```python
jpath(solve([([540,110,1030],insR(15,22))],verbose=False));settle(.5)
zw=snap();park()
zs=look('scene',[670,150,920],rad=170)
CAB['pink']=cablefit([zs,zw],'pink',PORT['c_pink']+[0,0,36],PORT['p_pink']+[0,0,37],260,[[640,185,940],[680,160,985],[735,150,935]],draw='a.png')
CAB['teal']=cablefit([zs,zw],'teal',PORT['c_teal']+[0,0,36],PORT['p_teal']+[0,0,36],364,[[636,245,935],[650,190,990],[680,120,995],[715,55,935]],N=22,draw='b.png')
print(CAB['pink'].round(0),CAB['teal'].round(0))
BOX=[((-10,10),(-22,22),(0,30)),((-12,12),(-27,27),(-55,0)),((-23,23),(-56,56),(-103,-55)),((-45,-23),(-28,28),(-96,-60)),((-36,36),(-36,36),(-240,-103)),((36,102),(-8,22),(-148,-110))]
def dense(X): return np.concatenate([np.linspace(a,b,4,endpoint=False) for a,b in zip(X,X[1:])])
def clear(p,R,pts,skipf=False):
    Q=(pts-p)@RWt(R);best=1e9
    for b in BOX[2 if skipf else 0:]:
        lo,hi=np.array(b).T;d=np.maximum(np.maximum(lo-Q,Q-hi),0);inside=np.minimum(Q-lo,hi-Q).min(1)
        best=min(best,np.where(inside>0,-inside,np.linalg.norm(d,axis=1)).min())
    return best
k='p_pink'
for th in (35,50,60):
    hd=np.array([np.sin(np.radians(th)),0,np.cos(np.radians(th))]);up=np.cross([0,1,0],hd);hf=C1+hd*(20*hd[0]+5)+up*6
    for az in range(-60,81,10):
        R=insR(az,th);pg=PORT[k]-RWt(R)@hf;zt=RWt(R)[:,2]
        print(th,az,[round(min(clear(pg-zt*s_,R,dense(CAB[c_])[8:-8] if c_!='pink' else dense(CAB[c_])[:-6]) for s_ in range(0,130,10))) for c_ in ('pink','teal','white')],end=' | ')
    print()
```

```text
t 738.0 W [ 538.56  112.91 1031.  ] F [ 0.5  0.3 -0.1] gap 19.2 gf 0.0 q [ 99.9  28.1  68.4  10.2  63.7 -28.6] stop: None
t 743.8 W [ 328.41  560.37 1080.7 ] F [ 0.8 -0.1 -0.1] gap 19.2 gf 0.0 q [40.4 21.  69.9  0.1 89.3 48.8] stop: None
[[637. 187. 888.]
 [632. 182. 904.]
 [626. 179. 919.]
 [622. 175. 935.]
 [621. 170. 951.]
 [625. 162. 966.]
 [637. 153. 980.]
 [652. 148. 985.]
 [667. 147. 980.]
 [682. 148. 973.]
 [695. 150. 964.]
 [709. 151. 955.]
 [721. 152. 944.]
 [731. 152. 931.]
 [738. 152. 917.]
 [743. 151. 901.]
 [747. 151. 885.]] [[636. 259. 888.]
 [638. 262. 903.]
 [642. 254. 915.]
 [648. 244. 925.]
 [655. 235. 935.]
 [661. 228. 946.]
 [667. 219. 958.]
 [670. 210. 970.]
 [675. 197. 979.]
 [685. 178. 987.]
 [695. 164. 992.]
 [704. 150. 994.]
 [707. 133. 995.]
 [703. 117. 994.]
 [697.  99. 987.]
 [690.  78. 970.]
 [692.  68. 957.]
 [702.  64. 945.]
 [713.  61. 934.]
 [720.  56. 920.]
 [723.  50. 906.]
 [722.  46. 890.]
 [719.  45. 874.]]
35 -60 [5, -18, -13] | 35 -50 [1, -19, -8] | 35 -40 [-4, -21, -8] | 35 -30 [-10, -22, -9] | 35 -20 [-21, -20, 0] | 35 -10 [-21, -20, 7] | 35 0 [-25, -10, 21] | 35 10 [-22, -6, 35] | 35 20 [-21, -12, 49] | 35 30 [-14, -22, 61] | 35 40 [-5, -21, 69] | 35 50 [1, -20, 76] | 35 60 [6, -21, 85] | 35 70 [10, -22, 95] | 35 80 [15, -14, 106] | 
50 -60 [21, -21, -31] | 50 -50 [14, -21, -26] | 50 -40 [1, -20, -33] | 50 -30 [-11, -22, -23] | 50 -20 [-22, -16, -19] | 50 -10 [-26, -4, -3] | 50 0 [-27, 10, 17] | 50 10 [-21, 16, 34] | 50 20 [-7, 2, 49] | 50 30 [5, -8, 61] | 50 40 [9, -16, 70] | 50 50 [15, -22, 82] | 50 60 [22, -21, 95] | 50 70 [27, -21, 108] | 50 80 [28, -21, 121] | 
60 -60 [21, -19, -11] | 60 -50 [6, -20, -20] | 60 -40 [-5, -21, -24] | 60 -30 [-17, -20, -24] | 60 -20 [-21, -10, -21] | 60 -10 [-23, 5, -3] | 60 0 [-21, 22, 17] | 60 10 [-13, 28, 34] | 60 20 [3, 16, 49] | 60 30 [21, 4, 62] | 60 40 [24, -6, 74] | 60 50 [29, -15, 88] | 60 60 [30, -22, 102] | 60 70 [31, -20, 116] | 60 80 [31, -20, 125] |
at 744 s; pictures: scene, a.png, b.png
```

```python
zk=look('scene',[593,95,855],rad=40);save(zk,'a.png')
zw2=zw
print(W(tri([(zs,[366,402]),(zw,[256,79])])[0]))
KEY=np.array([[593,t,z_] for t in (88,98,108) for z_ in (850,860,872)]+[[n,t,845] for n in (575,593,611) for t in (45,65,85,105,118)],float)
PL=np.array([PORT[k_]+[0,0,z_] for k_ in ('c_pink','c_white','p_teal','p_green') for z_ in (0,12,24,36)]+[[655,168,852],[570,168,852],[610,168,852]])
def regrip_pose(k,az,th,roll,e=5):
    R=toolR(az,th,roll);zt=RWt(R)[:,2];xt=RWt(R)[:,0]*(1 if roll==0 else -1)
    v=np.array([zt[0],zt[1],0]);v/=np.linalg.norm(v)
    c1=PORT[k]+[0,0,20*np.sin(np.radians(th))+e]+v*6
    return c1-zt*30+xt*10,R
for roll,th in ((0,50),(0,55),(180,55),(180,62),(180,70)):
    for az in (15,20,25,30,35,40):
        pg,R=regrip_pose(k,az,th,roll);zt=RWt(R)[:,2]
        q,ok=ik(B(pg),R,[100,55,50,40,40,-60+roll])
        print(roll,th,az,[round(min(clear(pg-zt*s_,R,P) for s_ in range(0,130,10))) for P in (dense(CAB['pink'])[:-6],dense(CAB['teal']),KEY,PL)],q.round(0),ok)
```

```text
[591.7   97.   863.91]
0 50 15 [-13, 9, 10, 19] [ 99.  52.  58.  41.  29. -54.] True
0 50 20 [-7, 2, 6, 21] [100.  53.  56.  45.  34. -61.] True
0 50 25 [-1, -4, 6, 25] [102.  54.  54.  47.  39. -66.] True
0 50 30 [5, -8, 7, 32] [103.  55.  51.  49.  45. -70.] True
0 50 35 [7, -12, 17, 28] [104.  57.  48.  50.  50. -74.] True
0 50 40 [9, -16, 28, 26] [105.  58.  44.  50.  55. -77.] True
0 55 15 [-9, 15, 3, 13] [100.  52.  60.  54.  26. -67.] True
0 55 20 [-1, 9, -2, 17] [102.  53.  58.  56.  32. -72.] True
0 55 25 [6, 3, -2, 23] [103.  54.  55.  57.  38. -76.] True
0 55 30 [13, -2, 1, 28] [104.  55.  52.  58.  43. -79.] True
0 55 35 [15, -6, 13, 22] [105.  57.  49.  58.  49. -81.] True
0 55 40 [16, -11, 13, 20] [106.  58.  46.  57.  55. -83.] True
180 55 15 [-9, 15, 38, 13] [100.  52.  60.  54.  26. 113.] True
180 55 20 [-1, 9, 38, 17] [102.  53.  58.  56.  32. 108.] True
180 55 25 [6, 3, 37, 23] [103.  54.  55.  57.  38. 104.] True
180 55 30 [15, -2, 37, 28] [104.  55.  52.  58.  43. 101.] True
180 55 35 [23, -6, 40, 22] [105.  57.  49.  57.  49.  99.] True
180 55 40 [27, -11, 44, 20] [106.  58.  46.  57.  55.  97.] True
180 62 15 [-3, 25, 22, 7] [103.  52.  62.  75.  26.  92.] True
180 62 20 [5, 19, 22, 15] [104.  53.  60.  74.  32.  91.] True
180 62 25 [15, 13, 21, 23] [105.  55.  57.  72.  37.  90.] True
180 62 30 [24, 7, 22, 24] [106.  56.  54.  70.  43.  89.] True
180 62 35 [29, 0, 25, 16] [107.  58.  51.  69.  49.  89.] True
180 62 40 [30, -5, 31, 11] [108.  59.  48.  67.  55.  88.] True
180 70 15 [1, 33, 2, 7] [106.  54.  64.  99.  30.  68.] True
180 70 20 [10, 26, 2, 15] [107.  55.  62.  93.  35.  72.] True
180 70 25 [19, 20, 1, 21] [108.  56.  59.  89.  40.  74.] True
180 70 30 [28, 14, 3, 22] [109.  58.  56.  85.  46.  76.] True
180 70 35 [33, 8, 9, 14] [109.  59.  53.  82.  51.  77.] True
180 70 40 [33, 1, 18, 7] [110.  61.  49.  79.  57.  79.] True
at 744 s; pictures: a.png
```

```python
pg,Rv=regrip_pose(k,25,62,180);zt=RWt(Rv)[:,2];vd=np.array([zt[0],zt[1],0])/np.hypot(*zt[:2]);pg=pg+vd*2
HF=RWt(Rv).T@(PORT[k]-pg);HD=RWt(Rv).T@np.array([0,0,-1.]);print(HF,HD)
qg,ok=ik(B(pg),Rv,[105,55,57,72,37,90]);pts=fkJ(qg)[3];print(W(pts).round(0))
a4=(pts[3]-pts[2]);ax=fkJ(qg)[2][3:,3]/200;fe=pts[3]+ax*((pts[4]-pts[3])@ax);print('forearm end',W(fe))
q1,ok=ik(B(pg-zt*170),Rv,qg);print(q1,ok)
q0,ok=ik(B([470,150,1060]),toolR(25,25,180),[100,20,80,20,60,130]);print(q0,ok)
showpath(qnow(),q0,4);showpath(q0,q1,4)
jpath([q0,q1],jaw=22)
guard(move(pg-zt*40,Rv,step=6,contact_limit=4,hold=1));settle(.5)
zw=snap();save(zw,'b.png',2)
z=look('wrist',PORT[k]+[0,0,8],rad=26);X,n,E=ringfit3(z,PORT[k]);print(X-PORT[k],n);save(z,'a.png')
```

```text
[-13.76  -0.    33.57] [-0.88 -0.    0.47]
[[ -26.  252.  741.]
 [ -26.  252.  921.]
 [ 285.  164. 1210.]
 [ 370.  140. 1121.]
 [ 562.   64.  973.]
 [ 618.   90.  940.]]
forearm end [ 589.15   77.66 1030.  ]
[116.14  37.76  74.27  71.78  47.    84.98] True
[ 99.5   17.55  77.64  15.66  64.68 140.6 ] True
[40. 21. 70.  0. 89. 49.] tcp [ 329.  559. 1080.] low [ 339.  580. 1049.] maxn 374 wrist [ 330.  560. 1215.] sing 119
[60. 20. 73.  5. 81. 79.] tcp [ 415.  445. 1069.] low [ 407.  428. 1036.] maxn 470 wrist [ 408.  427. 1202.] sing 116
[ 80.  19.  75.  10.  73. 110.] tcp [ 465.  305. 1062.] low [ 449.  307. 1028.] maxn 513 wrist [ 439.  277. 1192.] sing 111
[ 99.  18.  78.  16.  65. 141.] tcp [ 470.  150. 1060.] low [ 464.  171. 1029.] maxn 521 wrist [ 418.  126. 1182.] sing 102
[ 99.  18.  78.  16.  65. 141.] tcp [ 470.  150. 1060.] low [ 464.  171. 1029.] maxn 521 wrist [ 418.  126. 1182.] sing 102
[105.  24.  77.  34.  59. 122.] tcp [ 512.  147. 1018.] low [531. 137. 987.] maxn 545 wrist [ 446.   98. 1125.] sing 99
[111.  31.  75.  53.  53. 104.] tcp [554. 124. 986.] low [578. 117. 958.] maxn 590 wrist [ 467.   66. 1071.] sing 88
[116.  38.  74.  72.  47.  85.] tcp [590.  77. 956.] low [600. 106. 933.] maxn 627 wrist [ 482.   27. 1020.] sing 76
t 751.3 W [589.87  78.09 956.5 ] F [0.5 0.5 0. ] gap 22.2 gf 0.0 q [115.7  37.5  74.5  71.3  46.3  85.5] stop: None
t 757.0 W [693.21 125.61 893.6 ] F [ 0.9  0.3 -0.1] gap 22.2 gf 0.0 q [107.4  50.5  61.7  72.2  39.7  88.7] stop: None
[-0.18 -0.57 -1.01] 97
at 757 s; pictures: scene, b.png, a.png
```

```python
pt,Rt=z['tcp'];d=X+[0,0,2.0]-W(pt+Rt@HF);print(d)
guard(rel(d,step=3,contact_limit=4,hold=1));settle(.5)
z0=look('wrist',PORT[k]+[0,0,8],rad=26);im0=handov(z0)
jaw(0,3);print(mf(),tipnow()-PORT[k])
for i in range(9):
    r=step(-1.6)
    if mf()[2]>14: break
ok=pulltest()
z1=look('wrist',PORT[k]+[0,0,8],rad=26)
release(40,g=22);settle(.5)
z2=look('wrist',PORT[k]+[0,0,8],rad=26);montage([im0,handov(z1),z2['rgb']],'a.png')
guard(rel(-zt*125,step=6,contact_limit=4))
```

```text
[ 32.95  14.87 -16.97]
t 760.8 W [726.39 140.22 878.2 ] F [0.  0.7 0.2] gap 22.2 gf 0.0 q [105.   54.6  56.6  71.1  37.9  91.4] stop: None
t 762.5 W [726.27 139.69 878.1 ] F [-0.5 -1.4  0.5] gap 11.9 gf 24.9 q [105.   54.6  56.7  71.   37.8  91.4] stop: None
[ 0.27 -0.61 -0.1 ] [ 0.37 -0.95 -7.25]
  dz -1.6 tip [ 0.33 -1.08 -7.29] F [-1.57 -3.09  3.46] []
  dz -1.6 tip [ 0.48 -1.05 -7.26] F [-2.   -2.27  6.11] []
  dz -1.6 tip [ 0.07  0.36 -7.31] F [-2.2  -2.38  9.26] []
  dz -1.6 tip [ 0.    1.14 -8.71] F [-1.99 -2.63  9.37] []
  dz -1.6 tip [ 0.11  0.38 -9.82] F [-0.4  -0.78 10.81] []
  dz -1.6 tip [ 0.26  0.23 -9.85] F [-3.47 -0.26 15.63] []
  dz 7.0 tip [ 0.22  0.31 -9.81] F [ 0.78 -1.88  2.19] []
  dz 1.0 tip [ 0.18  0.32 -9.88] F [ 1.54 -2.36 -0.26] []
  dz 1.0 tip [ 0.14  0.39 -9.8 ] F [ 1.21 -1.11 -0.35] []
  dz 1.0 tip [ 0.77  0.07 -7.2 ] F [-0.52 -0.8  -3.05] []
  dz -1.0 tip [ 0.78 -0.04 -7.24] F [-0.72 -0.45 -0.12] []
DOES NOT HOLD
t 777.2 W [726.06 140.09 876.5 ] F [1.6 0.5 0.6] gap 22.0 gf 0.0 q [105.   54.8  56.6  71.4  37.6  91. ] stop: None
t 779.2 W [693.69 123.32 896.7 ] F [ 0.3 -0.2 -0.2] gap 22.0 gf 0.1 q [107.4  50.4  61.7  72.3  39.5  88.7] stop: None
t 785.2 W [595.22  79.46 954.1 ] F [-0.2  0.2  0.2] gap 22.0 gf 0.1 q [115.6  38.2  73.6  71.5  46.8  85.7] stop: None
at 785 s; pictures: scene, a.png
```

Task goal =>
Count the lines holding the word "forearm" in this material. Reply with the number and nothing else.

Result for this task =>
2